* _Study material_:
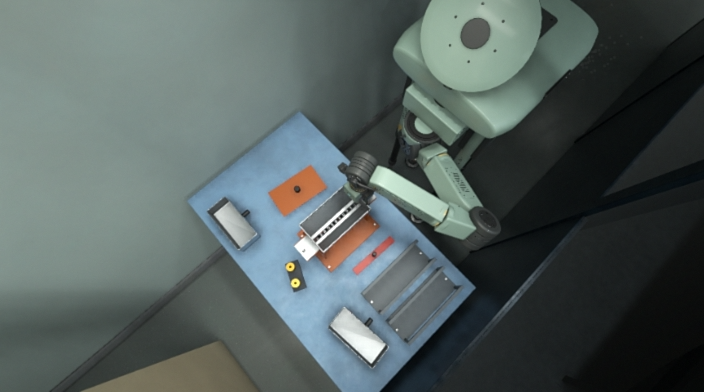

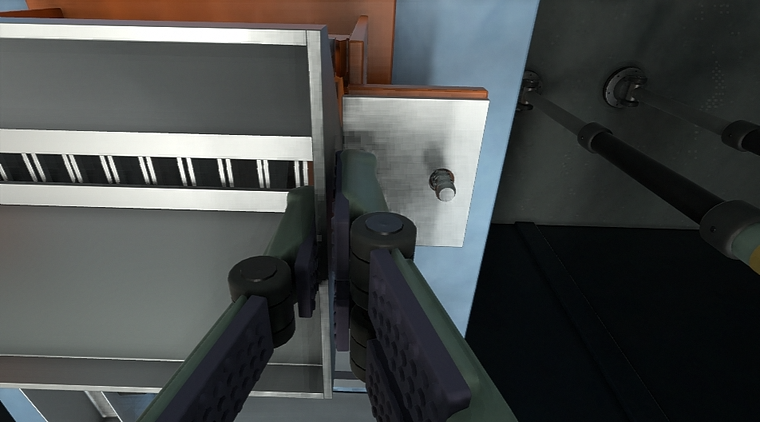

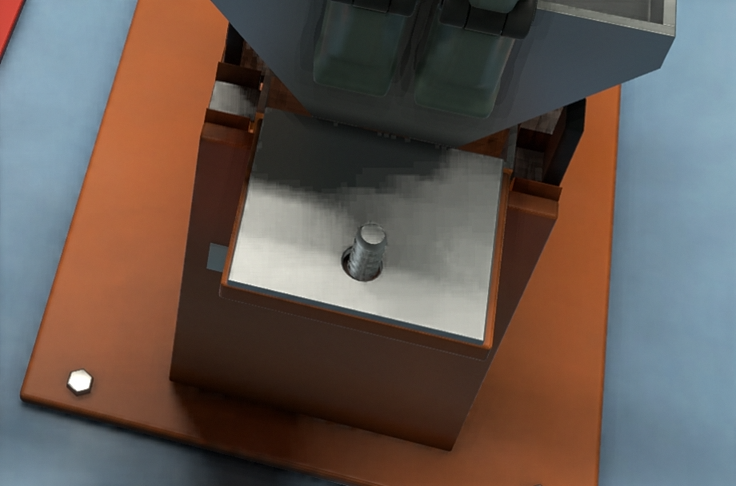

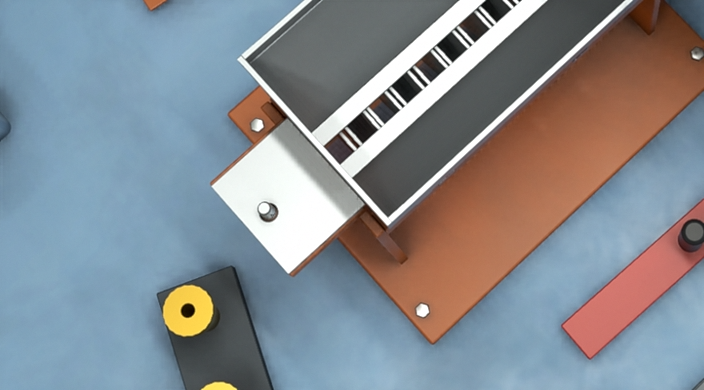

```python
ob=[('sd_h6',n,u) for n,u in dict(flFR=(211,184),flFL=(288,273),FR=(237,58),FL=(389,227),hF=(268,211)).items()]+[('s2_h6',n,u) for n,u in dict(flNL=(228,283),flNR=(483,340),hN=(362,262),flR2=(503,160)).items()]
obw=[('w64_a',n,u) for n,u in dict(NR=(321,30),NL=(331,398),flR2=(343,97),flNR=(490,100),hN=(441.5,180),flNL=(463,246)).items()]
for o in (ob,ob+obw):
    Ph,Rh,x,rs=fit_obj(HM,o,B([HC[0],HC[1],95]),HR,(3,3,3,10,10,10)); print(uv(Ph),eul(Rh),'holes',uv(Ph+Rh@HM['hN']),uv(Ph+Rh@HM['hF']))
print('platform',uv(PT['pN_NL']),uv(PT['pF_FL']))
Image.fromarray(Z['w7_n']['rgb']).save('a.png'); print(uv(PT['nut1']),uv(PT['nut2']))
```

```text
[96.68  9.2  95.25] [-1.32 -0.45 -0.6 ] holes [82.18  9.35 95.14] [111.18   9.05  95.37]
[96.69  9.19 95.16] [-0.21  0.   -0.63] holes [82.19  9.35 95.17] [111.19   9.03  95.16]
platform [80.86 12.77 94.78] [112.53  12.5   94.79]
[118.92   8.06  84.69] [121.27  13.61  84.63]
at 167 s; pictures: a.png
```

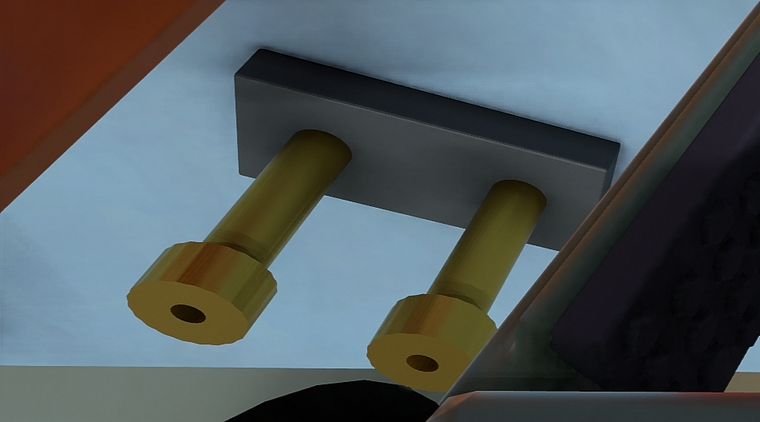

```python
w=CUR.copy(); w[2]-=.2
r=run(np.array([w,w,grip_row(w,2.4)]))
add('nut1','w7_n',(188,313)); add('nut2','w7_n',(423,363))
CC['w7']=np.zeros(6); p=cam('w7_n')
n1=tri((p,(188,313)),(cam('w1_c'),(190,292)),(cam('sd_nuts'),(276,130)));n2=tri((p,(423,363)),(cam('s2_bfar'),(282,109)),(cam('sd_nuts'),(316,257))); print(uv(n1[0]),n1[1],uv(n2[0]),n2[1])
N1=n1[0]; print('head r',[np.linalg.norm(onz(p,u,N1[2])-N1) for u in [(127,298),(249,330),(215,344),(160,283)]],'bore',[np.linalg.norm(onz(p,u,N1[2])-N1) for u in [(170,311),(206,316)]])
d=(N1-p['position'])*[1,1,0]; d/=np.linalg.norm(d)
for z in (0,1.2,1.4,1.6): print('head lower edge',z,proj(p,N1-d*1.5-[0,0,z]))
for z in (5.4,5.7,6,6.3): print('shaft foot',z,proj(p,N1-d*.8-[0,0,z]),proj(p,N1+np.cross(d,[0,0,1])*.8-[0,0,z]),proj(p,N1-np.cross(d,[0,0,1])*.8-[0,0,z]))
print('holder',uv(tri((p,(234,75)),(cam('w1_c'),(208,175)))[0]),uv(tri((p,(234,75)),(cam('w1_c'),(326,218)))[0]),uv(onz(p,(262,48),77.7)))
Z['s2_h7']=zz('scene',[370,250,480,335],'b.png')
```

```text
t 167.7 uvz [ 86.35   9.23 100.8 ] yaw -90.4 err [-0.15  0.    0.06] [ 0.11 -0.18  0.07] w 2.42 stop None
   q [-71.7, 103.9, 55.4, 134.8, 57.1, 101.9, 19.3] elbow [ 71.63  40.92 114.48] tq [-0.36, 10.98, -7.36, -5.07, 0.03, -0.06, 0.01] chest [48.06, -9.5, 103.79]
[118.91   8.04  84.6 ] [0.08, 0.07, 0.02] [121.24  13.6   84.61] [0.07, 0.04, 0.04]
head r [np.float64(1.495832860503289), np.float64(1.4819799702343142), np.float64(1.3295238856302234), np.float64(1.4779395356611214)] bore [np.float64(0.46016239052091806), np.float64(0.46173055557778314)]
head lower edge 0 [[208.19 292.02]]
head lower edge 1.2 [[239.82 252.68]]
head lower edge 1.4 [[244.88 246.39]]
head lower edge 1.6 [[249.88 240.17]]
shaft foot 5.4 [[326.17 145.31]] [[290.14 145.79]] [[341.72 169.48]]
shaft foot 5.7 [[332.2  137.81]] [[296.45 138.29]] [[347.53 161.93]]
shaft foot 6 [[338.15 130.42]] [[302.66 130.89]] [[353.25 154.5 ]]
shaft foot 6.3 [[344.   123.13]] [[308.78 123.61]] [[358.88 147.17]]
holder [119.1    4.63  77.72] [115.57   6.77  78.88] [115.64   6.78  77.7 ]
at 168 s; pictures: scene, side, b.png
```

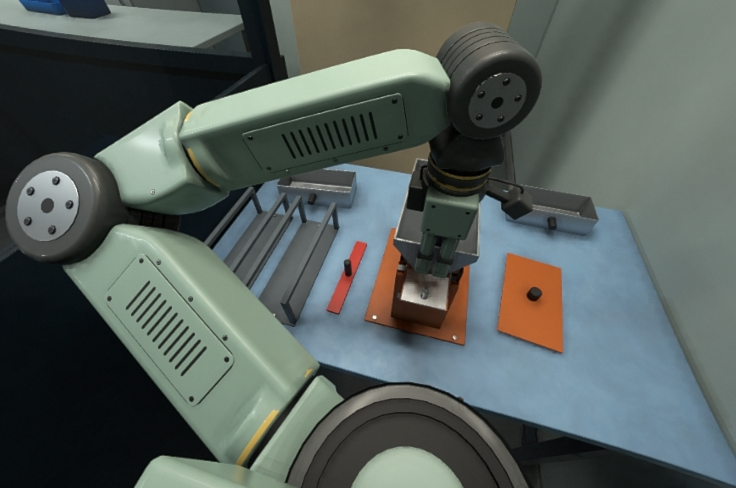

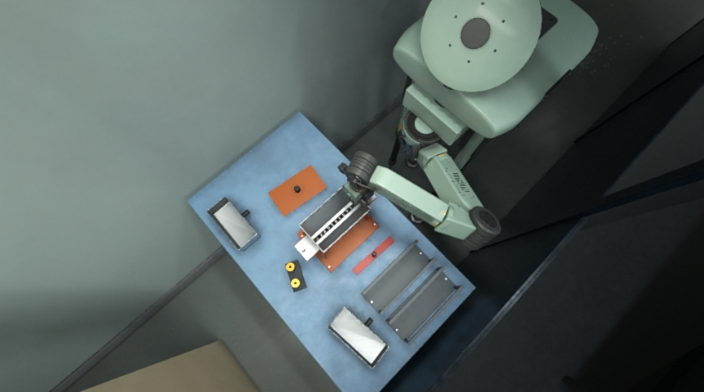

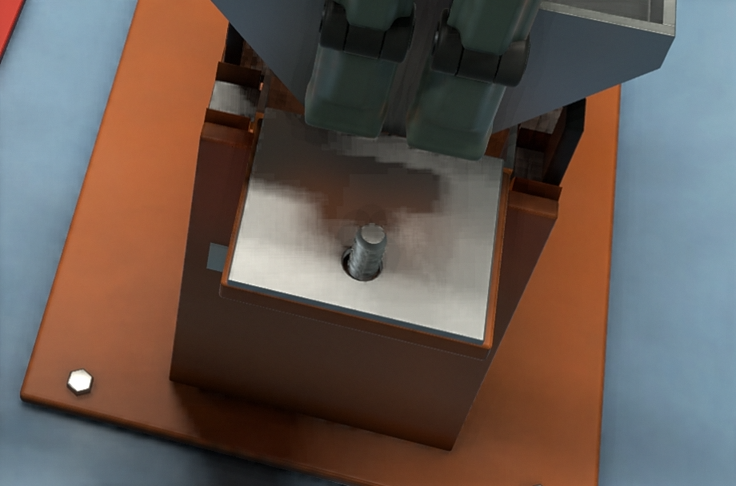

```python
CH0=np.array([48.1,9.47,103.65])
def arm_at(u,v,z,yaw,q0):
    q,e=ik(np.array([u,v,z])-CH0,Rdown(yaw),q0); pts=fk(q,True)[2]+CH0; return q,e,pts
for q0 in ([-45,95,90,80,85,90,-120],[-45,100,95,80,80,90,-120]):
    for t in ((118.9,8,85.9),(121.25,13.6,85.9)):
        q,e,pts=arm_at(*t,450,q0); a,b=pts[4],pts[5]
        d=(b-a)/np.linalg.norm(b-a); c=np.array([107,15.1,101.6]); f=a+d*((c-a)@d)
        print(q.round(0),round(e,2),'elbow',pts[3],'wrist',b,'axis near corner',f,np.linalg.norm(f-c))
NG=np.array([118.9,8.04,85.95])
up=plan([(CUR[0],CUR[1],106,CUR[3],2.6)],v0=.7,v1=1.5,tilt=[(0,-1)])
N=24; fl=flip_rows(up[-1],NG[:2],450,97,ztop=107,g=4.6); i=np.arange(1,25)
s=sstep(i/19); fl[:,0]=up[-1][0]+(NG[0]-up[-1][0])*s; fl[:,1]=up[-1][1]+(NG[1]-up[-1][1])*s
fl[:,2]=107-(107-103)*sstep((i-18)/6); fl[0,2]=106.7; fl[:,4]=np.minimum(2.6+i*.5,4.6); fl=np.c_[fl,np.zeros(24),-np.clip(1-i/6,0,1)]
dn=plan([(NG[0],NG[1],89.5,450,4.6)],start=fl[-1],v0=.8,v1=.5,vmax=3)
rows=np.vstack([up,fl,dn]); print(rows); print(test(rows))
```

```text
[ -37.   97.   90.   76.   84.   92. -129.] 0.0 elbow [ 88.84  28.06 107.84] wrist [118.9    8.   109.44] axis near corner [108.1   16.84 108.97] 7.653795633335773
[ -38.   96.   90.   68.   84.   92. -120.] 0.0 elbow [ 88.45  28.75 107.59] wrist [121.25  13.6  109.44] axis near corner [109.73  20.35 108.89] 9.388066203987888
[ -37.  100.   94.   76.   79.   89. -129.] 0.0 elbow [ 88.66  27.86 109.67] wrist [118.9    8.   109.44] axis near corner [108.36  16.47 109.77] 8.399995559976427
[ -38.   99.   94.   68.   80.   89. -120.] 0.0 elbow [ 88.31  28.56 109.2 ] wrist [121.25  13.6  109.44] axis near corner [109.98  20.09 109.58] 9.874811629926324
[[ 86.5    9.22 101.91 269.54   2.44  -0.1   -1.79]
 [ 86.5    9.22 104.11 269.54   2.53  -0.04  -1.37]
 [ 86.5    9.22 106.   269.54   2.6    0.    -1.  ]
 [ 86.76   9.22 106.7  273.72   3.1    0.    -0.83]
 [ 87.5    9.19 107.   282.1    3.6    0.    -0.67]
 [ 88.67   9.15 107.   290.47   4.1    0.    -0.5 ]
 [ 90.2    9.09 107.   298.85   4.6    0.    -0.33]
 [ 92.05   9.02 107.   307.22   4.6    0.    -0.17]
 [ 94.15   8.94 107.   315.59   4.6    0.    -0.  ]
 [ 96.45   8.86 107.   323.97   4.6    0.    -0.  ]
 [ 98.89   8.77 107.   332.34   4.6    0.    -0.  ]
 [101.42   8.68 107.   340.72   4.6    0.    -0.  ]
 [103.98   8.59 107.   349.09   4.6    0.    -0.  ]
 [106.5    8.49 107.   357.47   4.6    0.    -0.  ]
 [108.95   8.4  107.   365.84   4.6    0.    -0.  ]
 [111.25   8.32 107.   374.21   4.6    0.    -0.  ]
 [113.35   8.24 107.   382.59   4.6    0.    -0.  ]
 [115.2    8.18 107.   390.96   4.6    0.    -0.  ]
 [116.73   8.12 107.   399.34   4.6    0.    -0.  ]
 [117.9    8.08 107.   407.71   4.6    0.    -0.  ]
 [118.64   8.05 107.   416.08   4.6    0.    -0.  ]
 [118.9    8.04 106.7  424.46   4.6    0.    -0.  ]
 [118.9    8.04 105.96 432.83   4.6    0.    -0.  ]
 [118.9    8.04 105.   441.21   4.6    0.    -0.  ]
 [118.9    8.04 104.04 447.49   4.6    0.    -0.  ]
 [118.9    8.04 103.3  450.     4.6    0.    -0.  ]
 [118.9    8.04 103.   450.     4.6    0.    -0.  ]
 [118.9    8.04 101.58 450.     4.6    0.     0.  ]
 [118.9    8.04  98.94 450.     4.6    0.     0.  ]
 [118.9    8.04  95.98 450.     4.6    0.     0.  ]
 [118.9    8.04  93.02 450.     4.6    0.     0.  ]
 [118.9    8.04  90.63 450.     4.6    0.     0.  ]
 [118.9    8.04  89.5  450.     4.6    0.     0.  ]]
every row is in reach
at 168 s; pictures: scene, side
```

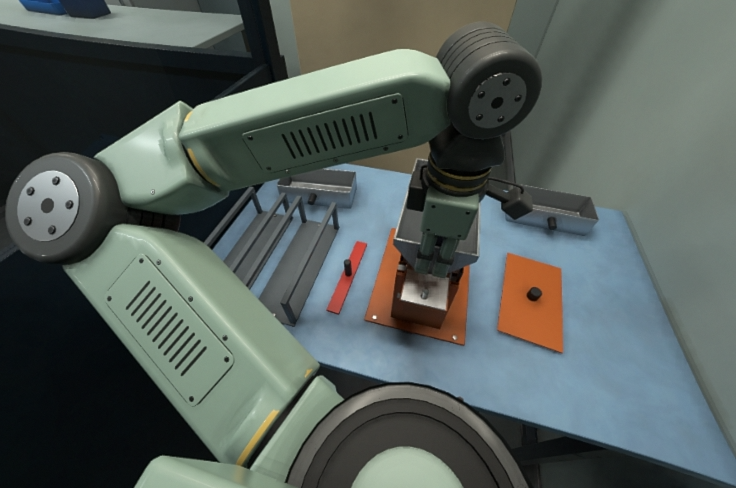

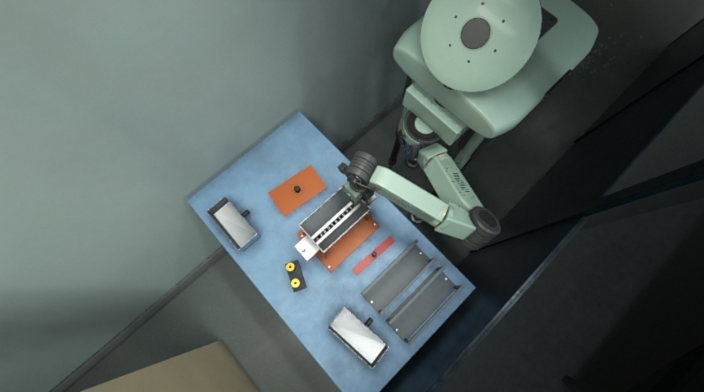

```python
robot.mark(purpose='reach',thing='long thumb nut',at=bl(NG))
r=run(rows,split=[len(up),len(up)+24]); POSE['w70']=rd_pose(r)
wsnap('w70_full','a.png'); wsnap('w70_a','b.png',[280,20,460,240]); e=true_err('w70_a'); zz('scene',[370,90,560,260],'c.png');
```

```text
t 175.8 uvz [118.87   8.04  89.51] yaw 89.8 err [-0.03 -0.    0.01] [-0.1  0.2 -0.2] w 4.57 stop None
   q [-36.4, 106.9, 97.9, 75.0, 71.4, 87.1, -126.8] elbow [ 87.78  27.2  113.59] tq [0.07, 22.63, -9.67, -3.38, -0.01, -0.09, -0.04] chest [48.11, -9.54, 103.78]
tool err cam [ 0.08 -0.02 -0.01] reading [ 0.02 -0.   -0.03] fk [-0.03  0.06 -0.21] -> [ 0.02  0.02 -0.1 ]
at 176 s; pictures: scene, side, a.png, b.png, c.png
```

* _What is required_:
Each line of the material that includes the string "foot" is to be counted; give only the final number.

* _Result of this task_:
5